We have to fix child care
For parents, child care can factor into every decision they make.
If parents can’t find someone to watch their little ones, that could keep them from doing everything from participating in local festivals to joining a church to volunteering to going to work. Ditto if those parents can find child care but can’t afford it.
A lack of affordable child care could even cause parents to move out of a community to a place where they can find care.
On that front, Northeast Michigan has a problem.
As News staff writer Crystal Nelson reported over the weekend, the Michigan League for Public Policy considers Alcona and Montmorency counties “child care deserts,” with more than three kids who need care for every one slot available at a licensed facility. Alpena and Presque Isle counties fare better, but not by much.

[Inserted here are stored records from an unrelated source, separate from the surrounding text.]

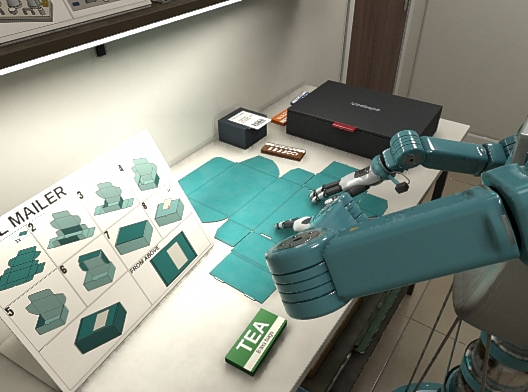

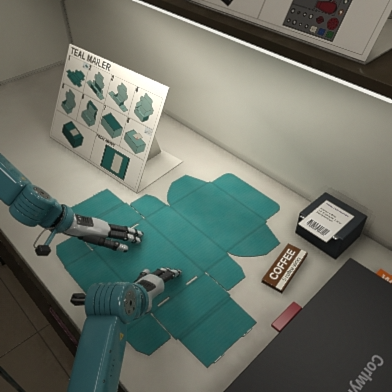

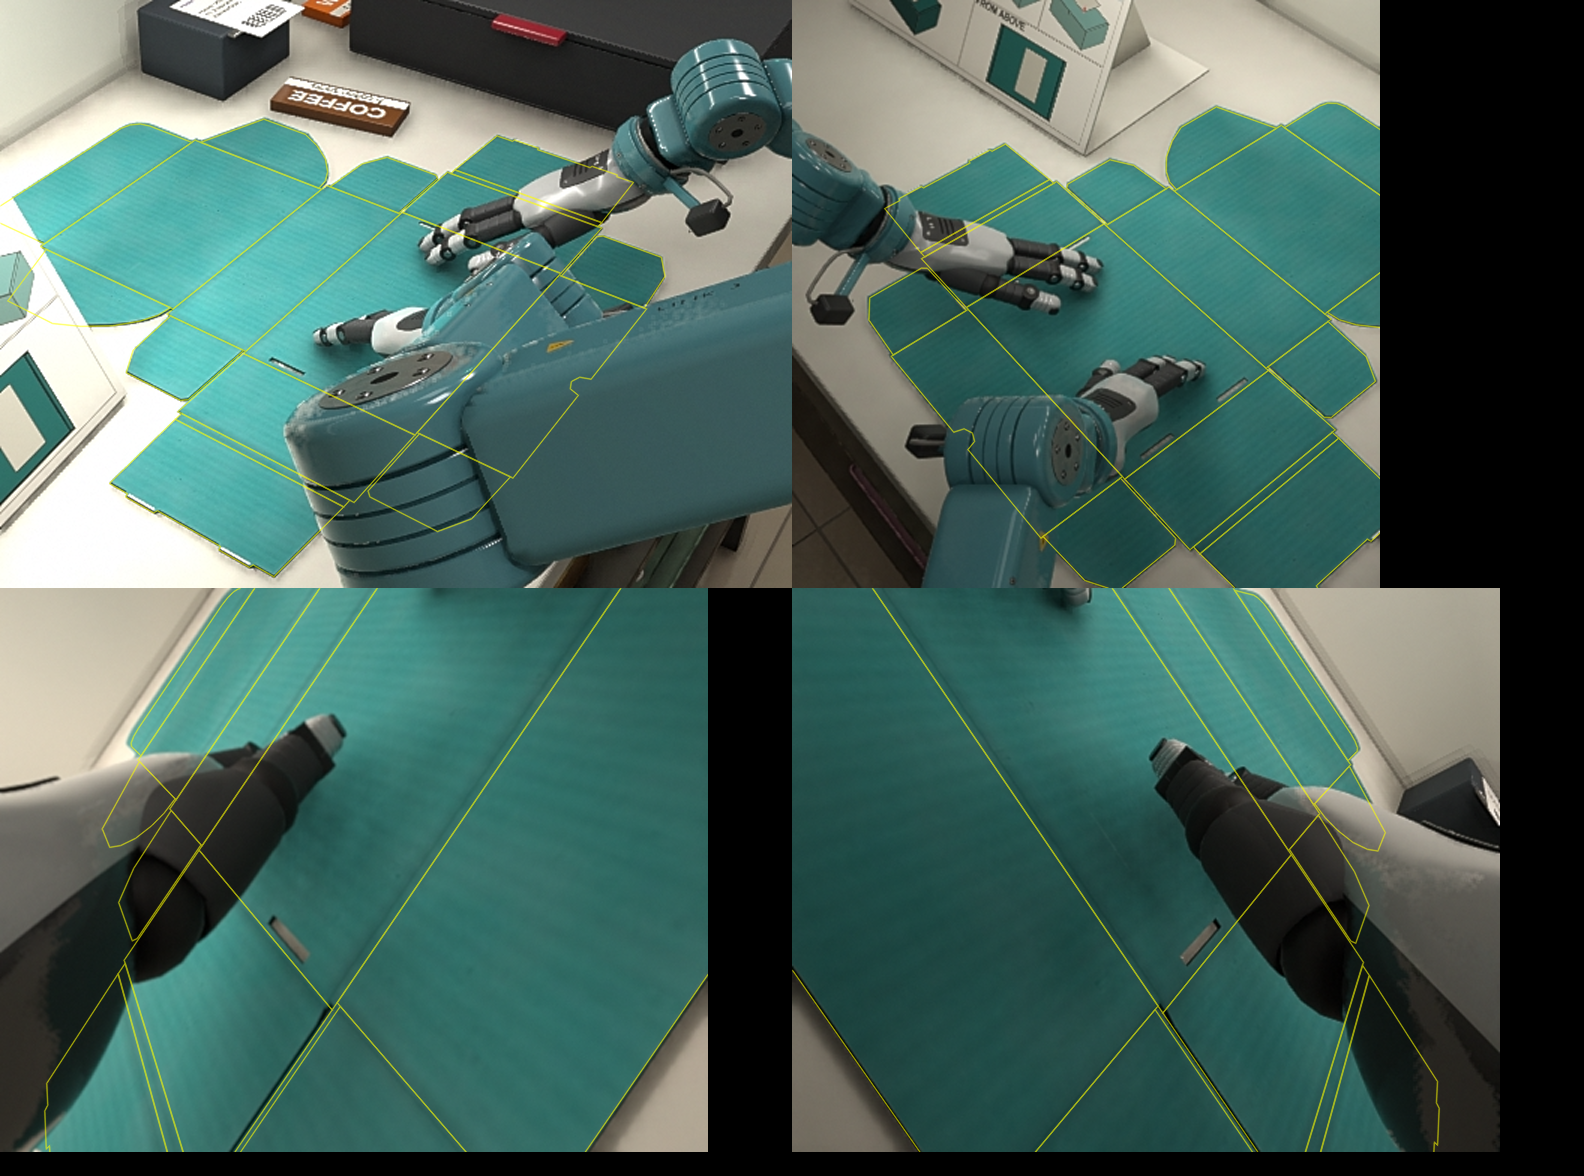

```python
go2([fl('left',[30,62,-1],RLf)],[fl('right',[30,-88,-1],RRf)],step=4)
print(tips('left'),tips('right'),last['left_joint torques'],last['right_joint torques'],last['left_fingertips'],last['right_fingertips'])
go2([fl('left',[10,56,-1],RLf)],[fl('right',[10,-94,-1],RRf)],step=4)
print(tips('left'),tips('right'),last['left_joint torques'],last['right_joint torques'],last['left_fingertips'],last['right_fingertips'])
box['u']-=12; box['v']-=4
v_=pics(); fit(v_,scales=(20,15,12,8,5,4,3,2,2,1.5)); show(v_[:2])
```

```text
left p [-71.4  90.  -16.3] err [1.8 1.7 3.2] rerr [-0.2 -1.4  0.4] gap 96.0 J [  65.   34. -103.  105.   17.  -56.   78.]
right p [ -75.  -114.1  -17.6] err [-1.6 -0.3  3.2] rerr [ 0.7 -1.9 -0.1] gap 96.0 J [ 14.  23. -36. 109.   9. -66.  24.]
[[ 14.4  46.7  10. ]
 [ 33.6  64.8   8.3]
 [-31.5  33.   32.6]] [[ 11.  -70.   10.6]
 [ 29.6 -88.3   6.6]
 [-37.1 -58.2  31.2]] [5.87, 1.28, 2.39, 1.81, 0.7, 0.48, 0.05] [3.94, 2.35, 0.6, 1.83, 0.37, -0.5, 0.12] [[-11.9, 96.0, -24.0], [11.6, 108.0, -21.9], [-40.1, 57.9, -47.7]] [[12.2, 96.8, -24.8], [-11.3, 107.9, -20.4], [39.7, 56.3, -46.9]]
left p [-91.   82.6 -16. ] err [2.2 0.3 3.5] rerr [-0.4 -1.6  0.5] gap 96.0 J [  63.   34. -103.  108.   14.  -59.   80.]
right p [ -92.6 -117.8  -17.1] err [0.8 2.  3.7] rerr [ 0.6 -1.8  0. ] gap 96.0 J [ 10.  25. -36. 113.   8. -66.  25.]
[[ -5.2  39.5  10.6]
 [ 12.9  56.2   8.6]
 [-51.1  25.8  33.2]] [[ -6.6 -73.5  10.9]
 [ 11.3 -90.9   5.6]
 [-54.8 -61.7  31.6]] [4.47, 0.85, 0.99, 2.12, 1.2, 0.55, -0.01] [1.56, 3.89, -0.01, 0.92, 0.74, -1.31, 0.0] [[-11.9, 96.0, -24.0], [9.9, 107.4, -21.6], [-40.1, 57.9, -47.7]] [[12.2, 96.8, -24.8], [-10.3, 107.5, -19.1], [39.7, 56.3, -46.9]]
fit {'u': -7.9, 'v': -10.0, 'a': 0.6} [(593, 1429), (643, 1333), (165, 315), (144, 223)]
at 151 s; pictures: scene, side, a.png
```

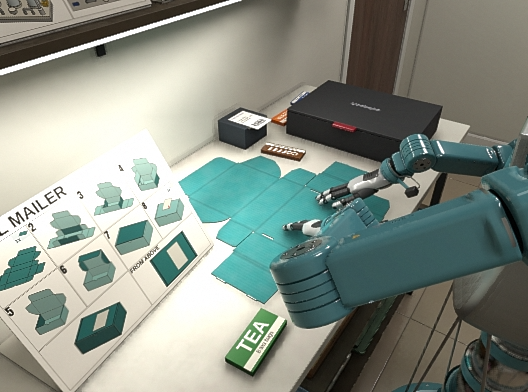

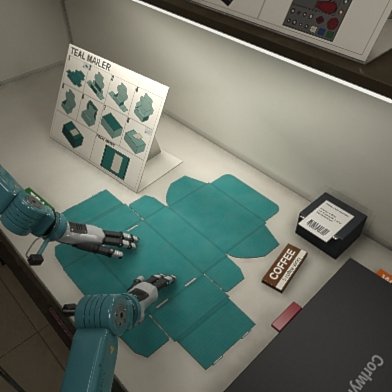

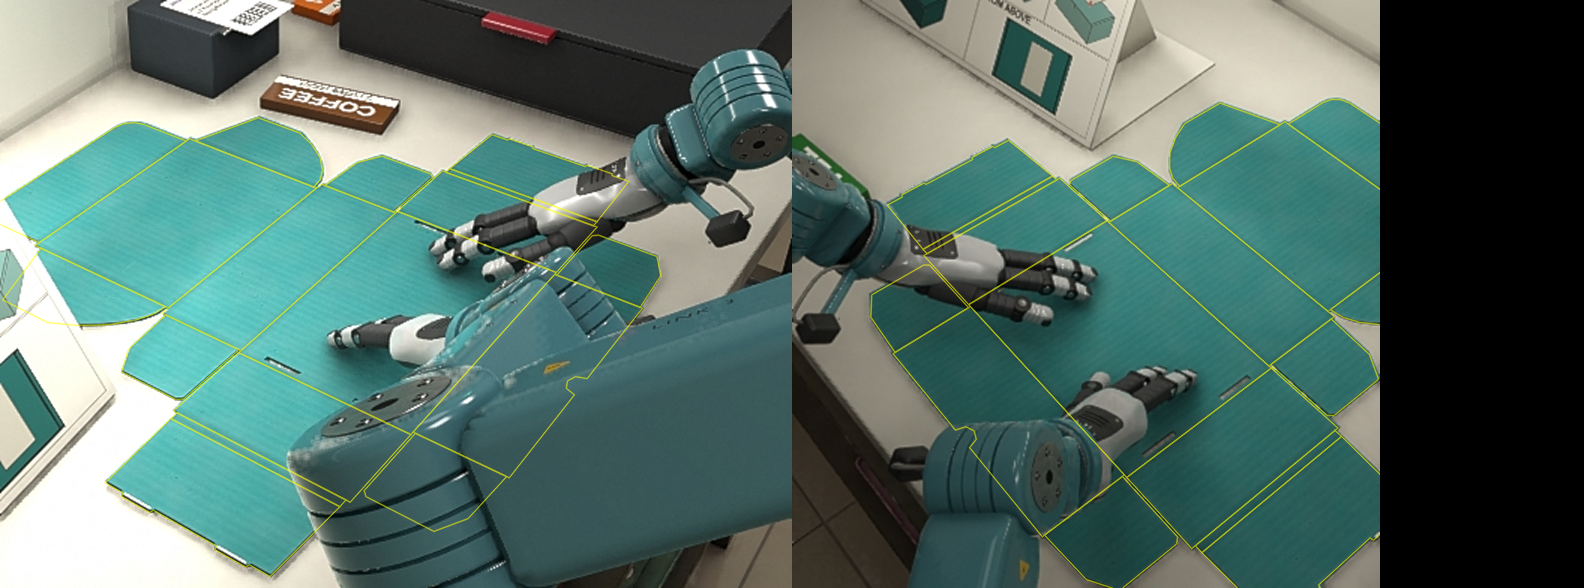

And the child care we have can cost a lot, an average of $525 a month for a toddler. A single parent with only one kid making minimum wage would have to spend 35% of his or her paycheck just to have someone watch his or her child so they could work. A single parent making the typical wage for an Alpena County resident would have to spend 26% of his or her paycheck on child care. That can make it hard to afford rent or a mortgage, groceries, a car payment, and all of the other costs of life.
Last week, U.S. Census Bureau data from the 2020 count showed Northeast Michigan lost 2,472 residents, or about 4% of its population. Many, many factors affected those numbers, but a lack of options for child care certainly didn’t help.
We have to fix the child care problem so parents can get to work and otherwise participate in our economy, and to make our community attractive to young parents looking for a place to raise their families.
The government can play a role, from child care subsidies for the neediest parents to funding preschool services for more families to streamlining the business startup climate so more people can start child care businesses.
But each of us can play a role, too, such as making ourselves available to watch kiddos for our friends, family, and neighbors who need to get to work.